Quelle place dans ta famille ?

Le sage précaire n’aurait jamais été ni aussi sage ni aussi précaire s’il n’avait pas occupé cette place spécifique dans sa fratrie.

Je suis le dernier né d’une lignée de quatre garçons, et après moi est arrivée ma sœur. Il ne fait pas de doute que mes frères et sœurs ont formé une structure symbolique qui a déterminé ma personnalité et mon rapport au monde.

Quand vous cherchez à vous comprendre, analysez votre place dans la famille.

Ma sœur fut le pôle douceur et humanité de mon existence. Avec elle pas de dispute, pas de colère, pas de drame.

Mes frères furent en revanche la grosse masse au-dessus de moi qui me montrait la voie en m’en interdisant l’accès. Mais en même temps mes frères furent un rempart de protection inexpugnable.

Moi, petit garçon, je n’avais même pas besoin de savoir me défendre. Les harceleurs et les bizuteurs me voyaient auréolé d’une armée de frères avec qui on ne badine pas. Les grands embêtaient mes amis plutôt que moi. Une fois un gars du village m’a tapé sur un terrain de football. Je me suis laissé faire car il ne faisait pas mal et que je voulais retourner au match. Il était plus âgé que moi, la préséance voulait qu’il me dominât. Il a dû se prendre une chasse monumentale chez lui car il n’a jamais recommencé et a toujours joué au football avec moi malgré mon jeune âge. On ne bat pas un petit Thouroude.

Une autre fois, un grand du collège me faisait peur car il était très laid et me maltraitait avec des gestes de petit caïd. Mon frère Jean-Baptiste, alerté par mon père, est venu vers lui en l’appelant par son surnom « le pisseux » : l’adolescent est parti en courant et ne m’a plus jamais importuné.

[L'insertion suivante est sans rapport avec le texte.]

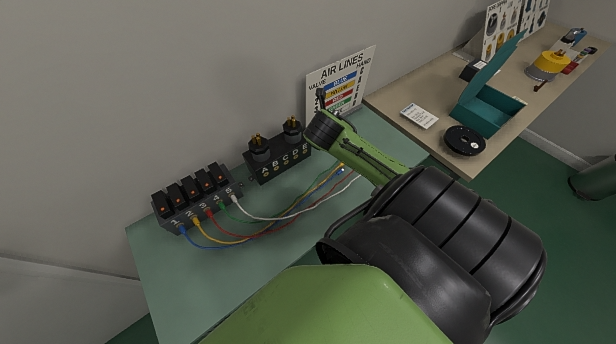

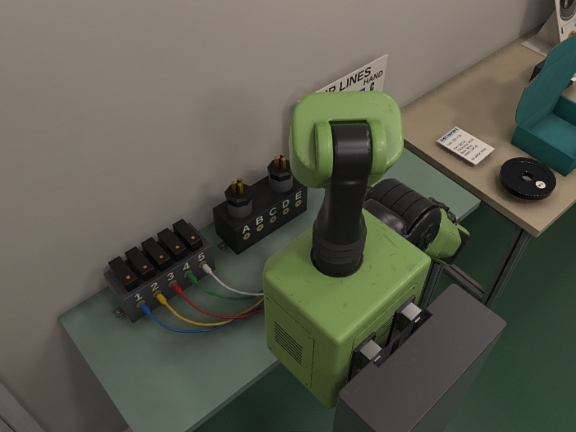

Mes frères avaient ce pouvoir magique de faire disparaître le danger sur mon chemin.

Cela explique je crois mon rapport décontracté au monde et au voyage. Je n’ai presque jamais peur et ne pense jamais qu’il pourrait m’arriver un malheur. Même les hommes qui me regardent salement, je les aborde avec un sourire et les mains ouvertes. Cette confiance en l’humanité et cette légèreté face aux responsabilités, je les dois à mes frères et sœurs. Ils m’ont encadré de manière protectrice.

D’un autre côté ils me disaient que j’étais trop petit pour comprendre et j’ai intégré cette variable. Je me perçois donc comme petit, capable de peu, et je mets toujours la barre très bas quand je me lance dans une entreprise. Par exemple, quand je suis parti vivre à l’étranger, personne ne croyait que je réussirais et moi pas plus que les autres. Mon objectif était de tenir trois mois. Quand, dans les pubs de Dublin, je rencontrais des jeunes qui avaient passé six mois en Irlande, j’étais éperdu d’admiration.

Rien n’est plus éloigné du sage précaire que les ambitieux adeptes d’aphorismes. Il faut viser les étoiles car au pire, en cas d’échec, tu atteindras la lune. Le sage précaire ne vise ni la lune ni les étoiles. Ses ambitions sont terre à terre et il ne se croit jamais supérieur aux autres. Quand il est supérieur aux autres, c’est temporaire, c’est dû à ses efforts et non à son talent, et il endosse la responsabilité afférente sans orgueil particulier. Ce que les autres voient comme de l’arrogance est simplement de l’impolitesse mêlée à de l’assurance enfantine. Je sais faire cela car je l’ai déjà fait, nul besoin de prétendre autre chose.

Quand on est un petit frère, on est donc modeste dans ses objectifs mais fier dans ses maigres réussites. Clamer sa fierté quand on a sauté des obstacles est davantage une manifestation de joie que de prétention. Tu as vu le but que j’ai mis ? Les grands frères haussent les épaules car on ne complimente pas dans la famille, ce sont les femmes qui complimentent, mais le petit frère puise en lui-même sa validation. Je suis devenu cet adulte plein d’assurance, qui ne se croit pas capable de grandes choses mais qui sait reconnaître ce qu’il a fait de bien, sans attendre qu’on le lui dise. Au football, j’étais donc le capitaine de mon équipe, sans avoir jamais ambitionné de l’être.